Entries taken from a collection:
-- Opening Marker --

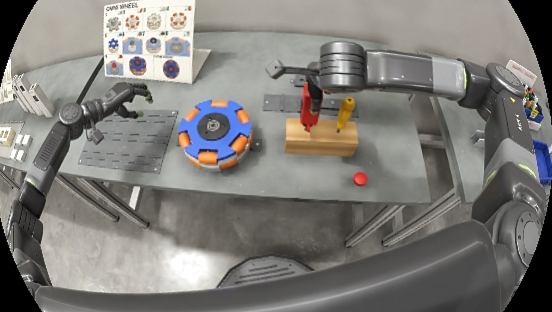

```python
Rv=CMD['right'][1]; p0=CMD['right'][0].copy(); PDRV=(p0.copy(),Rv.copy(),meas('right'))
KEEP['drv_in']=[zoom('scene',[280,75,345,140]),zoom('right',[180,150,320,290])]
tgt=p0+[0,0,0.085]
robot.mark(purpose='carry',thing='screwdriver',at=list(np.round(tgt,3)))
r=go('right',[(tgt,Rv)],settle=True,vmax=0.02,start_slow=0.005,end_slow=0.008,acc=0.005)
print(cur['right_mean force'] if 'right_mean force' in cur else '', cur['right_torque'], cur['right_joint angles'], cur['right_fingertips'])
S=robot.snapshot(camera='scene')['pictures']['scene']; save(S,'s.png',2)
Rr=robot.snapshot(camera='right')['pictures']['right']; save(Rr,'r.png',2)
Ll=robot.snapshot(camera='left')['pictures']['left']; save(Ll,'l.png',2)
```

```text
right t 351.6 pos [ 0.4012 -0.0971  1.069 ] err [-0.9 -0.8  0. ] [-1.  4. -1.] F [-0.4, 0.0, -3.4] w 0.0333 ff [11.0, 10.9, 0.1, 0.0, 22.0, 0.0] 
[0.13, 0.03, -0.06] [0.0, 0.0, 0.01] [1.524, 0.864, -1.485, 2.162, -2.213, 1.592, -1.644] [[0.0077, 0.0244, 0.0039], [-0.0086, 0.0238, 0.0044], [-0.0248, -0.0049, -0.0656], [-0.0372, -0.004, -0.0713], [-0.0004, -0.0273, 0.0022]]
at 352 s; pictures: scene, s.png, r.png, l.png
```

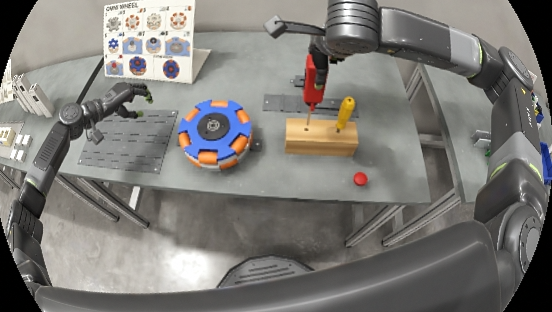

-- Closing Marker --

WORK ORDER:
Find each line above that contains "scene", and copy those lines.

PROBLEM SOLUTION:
KEEP['drv_in']=[zoom('scene',[280,75,345,140]),zoom('right',[180,150,320,290])]
S=robot.snapshot(camera='scene')['pictures']['scene']; save(S,'s.png',2)
at 352 s; pictures: scene, s.png, r.png, l.png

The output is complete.